Descumprimento da LRF pode gerar cassação de mandato e multa para gestores.

FOTO: Reprodução

O Tribunal de Contas do Estado do Piauí (TCE-PI) acendeu o sinal de alerta para 31 prefeituras que não publicaram os demonstrativos de despesa com pessoal referentes ao segundo quadrimestre de 2025, em flagrante descumprimento da Lei de Responsabilidade Fiscal (LRF). A situação se agrava com outras 24 prefeituras que, apesar de enviarem os relatórios, ultrapassaram os limites legais de gasto com pessoal.

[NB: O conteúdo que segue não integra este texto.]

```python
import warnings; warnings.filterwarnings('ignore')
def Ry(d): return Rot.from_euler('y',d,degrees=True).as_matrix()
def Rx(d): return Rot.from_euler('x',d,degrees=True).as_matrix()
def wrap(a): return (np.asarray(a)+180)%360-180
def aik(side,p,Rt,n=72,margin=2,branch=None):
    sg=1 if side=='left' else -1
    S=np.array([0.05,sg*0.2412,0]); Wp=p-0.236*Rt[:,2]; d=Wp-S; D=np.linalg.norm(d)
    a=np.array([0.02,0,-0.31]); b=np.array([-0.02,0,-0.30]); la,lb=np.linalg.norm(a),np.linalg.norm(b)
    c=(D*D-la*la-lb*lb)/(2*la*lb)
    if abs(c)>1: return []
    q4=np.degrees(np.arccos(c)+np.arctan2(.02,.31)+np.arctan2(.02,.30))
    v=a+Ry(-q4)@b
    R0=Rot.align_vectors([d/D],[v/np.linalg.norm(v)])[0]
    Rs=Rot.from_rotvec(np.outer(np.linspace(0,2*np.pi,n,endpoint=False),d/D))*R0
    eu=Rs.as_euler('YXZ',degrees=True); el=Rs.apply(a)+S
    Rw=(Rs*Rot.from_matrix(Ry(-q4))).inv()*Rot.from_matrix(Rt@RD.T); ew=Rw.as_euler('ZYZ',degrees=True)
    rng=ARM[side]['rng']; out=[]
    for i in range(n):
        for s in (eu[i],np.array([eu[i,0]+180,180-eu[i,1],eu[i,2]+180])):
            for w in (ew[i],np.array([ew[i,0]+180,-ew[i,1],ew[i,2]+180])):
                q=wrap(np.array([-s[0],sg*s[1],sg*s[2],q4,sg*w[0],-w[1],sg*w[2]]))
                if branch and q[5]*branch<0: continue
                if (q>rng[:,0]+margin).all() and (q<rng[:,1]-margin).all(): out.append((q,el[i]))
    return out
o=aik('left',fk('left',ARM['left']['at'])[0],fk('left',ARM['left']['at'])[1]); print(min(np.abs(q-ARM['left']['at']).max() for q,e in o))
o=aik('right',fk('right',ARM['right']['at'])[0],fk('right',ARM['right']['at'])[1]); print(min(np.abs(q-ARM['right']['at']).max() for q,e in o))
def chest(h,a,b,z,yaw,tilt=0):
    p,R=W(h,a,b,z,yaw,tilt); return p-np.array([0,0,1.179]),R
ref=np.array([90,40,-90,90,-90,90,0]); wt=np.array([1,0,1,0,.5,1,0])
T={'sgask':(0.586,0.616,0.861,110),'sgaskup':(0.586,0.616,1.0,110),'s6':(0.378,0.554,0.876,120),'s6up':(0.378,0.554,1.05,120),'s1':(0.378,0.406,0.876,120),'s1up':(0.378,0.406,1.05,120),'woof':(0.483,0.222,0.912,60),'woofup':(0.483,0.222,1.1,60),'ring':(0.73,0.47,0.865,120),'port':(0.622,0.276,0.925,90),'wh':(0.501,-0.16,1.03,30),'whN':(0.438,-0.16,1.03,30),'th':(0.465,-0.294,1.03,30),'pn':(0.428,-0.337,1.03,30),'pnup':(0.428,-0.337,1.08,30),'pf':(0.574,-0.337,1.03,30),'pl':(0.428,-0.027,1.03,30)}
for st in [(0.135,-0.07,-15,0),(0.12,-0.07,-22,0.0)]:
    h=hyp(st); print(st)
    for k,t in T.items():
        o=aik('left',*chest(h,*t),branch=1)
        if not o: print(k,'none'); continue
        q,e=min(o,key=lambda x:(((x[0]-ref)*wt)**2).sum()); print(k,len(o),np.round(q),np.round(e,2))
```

O levantamento, realizado pela Divisão de Fiscalização de Pessoal e Folha de Pagamento (DFPESSOAL 2), revela que seis prefeituras excederam o limite máximo permitido de 54% da Receita Corrente Líquida (RCL). São elas: Campo Maior (62,50%), São João da Fronteira (61,64%), Bom Princípio do Piauí (60,47%), Porto (56,96%), Parnaíba (56,22%) e Jatobá do Piauí (55,35%).

A lista de irregularidades se estende, com oito municípios ultrapassando o limite prudencial de 51,3% da RCL, incluindo Picos (53,78%), Altos (52,54%) e São Miguel do Tapuio (51,79%). Outras dez cidades superaram o limite de alerta, como Barras (50,40%) e Pedro II (50,01%).

A auditora Dayanna Ribeiro alerta para as punições severas que o descumprimento da LRF pode acarretar, como multa, cassação de mandato, restrição ao recebimento de transferências voluntárias e um impacto negativo nas contas de governo.

Veja a lista completa. 

Transparência Comprometida e Medidas Urgentes

Além das irregularidades nos índices de despesa, o TCE-PI identificou que 31 municípios falharam em publicar os Relatórios de Gestão Fiscal (RGF) dentro do prazo, comprometendo o princípio da transparência e impedindo o controle social dos gastos públicos. Entre os infratores estão Valença do Piauí, Jaicós, Dom Inocêncio, Santa Filomena e Barra D’Alcântara.

Diante do cenário, o TCE-PI reforçou a necessidade de que as prefeituras adotem medidas imediatas para ajustar os gastos e restabelecer o equilíbrio fiscal, visando evitar sanções futuras e garantir a boa gestão dos recursos públicos.